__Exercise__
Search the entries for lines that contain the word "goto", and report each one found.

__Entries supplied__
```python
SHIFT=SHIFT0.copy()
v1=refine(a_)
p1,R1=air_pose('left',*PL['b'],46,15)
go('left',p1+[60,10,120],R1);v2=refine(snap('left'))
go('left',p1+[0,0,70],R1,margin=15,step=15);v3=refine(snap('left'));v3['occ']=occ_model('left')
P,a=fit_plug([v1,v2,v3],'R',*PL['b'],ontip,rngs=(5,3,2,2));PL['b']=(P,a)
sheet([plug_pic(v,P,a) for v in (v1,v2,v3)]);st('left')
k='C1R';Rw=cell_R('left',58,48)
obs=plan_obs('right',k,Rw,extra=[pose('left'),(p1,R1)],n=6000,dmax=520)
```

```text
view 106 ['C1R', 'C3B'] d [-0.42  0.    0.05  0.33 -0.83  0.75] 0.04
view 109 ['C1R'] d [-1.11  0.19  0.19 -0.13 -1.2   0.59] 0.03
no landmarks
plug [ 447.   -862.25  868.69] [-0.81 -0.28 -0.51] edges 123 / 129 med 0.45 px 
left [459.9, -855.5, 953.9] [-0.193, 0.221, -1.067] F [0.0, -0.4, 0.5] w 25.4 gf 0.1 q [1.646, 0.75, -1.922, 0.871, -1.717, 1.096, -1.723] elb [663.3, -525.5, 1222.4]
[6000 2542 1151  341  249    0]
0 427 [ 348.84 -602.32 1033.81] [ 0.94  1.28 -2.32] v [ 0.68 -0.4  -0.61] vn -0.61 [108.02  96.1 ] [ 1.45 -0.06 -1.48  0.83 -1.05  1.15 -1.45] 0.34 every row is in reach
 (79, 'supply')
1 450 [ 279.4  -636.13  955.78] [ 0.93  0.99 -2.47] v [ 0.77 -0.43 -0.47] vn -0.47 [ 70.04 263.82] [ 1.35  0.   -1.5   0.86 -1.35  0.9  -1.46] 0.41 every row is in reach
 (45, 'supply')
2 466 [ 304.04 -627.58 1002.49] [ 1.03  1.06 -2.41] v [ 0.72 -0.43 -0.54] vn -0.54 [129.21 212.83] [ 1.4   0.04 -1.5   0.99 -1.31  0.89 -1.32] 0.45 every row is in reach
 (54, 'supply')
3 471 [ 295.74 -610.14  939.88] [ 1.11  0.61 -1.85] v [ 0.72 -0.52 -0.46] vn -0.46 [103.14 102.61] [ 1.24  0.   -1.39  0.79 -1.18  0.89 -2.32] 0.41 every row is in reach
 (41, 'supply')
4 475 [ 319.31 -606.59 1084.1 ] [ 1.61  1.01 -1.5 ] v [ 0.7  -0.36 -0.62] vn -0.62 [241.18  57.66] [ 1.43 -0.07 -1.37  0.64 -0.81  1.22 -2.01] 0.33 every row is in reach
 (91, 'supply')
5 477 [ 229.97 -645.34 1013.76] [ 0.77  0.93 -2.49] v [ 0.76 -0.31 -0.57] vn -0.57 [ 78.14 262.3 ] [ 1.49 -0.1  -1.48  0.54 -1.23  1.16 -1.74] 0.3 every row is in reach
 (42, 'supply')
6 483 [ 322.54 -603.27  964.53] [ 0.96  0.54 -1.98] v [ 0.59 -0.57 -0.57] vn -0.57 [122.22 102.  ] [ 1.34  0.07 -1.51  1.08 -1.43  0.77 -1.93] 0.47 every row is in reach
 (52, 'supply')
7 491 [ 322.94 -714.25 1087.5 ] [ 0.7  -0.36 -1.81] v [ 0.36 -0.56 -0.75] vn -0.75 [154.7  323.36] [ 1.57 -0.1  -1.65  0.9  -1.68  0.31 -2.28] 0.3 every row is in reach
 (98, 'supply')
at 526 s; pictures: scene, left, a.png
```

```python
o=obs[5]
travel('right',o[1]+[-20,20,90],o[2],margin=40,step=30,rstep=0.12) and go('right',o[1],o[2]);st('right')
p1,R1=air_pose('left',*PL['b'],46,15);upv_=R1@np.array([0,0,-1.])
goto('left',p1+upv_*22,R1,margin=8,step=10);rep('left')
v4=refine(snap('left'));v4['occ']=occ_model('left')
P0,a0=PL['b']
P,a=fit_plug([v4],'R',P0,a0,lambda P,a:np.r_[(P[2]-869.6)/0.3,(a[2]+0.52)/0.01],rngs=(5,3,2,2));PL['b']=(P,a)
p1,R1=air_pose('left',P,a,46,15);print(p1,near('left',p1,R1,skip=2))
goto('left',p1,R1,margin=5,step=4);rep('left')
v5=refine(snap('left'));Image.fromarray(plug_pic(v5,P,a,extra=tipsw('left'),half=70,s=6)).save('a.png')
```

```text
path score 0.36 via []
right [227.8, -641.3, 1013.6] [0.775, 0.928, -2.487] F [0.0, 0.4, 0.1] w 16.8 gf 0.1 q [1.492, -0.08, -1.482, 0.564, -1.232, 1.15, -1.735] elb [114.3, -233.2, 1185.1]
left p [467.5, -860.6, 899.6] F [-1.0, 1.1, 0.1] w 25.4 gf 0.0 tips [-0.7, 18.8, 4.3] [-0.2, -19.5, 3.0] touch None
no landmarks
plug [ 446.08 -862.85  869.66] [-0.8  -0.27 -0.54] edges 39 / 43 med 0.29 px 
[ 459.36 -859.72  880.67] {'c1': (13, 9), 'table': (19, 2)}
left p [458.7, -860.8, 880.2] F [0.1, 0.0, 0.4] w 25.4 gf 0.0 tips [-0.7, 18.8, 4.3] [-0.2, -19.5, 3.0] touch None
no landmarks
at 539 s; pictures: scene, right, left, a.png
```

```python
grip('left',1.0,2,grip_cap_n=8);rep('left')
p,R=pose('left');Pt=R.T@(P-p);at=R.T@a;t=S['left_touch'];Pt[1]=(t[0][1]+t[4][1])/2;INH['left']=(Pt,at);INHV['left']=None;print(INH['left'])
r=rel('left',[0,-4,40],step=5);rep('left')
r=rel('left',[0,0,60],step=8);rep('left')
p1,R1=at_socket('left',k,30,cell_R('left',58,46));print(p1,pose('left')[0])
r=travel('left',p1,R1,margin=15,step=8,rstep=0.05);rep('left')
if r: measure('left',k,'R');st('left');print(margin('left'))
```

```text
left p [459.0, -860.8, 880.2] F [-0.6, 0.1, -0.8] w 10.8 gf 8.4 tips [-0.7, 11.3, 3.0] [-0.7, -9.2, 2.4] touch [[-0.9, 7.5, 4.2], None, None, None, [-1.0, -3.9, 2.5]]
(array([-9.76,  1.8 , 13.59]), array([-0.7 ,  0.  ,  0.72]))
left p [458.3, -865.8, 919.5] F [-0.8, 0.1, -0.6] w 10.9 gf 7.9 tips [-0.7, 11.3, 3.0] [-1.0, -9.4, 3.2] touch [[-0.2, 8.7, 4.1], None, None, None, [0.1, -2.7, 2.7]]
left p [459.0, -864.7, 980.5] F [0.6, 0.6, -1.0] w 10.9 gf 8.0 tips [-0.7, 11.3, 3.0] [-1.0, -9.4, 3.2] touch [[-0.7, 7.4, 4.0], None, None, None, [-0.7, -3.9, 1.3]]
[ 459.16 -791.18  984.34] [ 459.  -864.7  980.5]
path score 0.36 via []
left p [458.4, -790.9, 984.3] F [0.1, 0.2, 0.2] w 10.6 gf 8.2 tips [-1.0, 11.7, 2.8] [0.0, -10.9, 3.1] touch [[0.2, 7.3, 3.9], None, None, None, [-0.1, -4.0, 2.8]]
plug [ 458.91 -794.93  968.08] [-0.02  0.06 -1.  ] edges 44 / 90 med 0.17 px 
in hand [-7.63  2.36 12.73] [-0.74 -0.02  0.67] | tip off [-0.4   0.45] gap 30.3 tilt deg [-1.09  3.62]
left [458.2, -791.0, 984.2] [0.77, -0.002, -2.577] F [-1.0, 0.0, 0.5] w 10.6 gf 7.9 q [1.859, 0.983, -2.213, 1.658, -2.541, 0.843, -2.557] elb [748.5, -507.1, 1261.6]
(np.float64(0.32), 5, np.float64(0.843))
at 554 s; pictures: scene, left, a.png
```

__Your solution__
goto('left',p1+upv_*22,R1,margin=8,step=10);rep('left')
goto('left',p1,R1,margin=5,step=4);rep('left')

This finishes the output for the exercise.